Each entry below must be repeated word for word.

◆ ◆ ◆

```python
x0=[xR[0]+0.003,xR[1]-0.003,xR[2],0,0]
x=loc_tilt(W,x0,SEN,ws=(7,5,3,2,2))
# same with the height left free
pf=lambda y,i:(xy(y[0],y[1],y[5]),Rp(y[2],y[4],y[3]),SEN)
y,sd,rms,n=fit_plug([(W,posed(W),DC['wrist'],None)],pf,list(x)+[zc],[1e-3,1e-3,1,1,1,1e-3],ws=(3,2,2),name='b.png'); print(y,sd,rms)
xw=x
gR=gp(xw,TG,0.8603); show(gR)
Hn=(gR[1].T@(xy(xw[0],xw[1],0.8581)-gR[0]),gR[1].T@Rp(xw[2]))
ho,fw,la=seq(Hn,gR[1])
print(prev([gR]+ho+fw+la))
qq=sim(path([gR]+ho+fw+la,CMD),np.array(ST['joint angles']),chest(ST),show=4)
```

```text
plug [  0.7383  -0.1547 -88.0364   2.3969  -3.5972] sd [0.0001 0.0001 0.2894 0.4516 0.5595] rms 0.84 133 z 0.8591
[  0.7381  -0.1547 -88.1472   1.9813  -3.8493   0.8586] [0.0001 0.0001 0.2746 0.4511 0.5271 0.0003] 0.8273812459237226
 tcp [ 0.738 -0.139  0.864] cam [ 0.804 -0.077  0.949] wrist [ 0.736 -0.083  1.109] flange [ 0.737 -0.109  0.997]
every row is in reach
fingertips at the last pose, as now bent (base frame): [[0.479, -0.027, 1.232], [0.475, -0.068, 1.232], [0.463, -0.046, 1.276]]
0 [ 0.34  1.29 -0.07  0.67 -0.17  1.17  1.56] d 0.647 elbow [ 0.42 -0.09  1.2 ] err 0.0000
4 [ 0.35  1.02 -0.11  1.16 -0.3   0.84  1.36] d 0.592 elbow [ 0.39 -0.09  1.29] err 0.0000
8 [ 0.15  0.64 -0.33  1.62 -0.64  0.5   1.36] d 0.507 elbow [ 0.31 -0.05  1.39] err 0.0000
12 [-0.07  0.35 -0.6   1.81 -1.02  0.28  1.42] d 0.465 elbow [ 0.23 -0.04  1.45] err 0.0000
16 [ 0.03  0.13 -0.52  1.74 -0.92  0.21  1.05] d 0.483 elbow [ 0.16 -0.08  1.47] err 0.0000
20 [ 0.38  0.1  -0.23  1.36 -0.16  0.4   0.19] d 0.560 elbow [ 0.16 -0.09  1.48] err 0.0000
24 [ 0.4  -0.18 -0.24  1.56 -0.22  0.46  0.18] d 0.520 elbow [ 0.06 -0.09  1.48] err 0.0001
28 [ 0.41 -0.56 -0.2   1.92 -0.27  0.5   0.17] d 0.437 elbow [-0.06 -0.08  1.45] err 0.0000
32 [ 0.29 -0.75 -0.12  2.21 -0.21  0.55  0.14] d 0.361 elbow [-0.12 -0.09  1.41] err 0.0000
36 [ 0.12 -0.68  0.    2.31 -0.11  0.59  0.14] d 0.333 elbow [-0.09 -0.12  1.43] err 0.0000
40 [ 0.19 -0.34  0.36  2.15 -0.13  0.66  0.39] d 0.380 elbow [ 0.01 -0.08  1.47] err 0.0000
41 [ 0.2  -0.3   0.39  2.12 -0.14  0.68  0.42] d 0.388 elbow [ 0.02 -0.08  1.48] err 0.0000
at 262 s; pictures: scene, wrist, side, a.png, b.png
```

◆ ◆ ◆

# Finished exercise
```python
x0=[xR[0]+0.003,xR[1]-0.003,xR[2],0,0]
x=loc_tilt(W,x0,SEN,ws=(7,5,3,2,2))
# same with the height left free
pf=lambda y,i:(xy(y[0],y[1],y[5]),Rp(y[2],y[4],y[3]),SEN)
y,sd,rms,n=fit_plug([(W,posed(W),DC['wrist'],None)],pf,list(x)+[zc],[1e-3,1e-3,1,1,1,1e-3],ws=(3,2,2),name='b.png'); print(y,sd,rms)
xw=x
gR=gp(xw,TG,0.8603); show(gR)
Hn=(gR[1].T@(xy(xw[0],xw[1],0.8581)-gR[0]),gR[1].T@Rp(xw[2]))
ho,fw,la=seq(Hn,gR[1])
print(prev([gR]+ho+fw+la))
qq=sim(path([gR]+ho+fw+la,CMD),np.array(ST['joint angles']),chest(ST),show=4)
```

```text
plug [  0.7383  -0.1547 -88.0364   2.3969  -3.5972] sd [0.0001 0.0001 0.2894 0.4516 0.5595] rms 0.84 133 z 0.8591
[  0.7381  -0.1547 -88.1472   1.9813  -3.8493   0.8586] [0.0001 0.0001 0.2746 0.4511 0.5271 0.0003] 0.8273812459237226
 tcp [ 0.738 -0.139  0.864] cam [ 0.804 -0.077  0.949] wrist [ 0.736 -0.083  1.109] flange [ 0.737 -0.109  0.997]
every row is in reach
fingertips at the last pose, as now bent (base frame): [[0.479, -0.027, 1.232], [0.475, -0.068, 1.232], [0.463, -0.046, 1.276]]
0 [ 0.34  1.29 -0.07  0.67 -0.17  1.17  1.56] d 0.647 elbow [ 0.42 -0.09  1.2 ] err 0.0000
4 [ 0.35  1.02 -0.11  1.16 -0.3   0.84  1.36] d 0.592 elbow [ 0.39 -0.09  1.29] err 0.0000
8 [ 0.15  0.64 -0.33  1.62 -0.64  0.5   1.36] d 0.507 elbow [ 0.31 -0.05  1.39] err 0.0000
12 [-0.07  0.35 -0.6   1.81 -1.02  0.28  1.42] d 0.465 elbow [ 0.23 -0.04  1.45] err 0.0000
16 [ 0.03  0.13 -0.52  1.74 -0.92  0.21  1.05] d 0.483 elbow [ 0.16 -0.08  1.47] err 0.0000
20 [ 0.38  0.1  -0.23  1.36 -0.16  0.4   0.19] d 0.560 elbow [ 0.16 -0.09  1.48] err 0.0000
24 [ 0.4  -0.18 -0.24  1.56 -0.22  0.46  0.18] d 0.520 elbow [ 0.06 -0.09  1.48] err 0.0001
28 [ 0.41 -0.56 -0.2   1.92 -0.27  0.5   0.17] d 0.437 elbow [-0.06 -0.08  1.45] err 0.0000
32 [ 0.29 -0.75 -0.12  2.21 -0.21  0.55  0.14] d 0.361 elbow [-0.12 -0.09  1.41] err 0.0000
36 [ 0.12 -0.68  0.    2.31 -0.11  0.59  0.14] d 0.333 elbow [-0.09 -0.12  1.43] err 0.0000
40 [ 0.19 -0.34  0.36  2.15 -0.13  0.66  0.39] d 0.380 elbow [ 0.01 -0.08  1.47] err 0.0000
41 [ 0.2  -0.3   0.39  2.12 -0.14  0.68  0.42] d 0.388 elbow [ 0.02 -0.08  1.48] err 0.0000
at 262 s; pictures: scene, wrist, side, a.png, b.png
```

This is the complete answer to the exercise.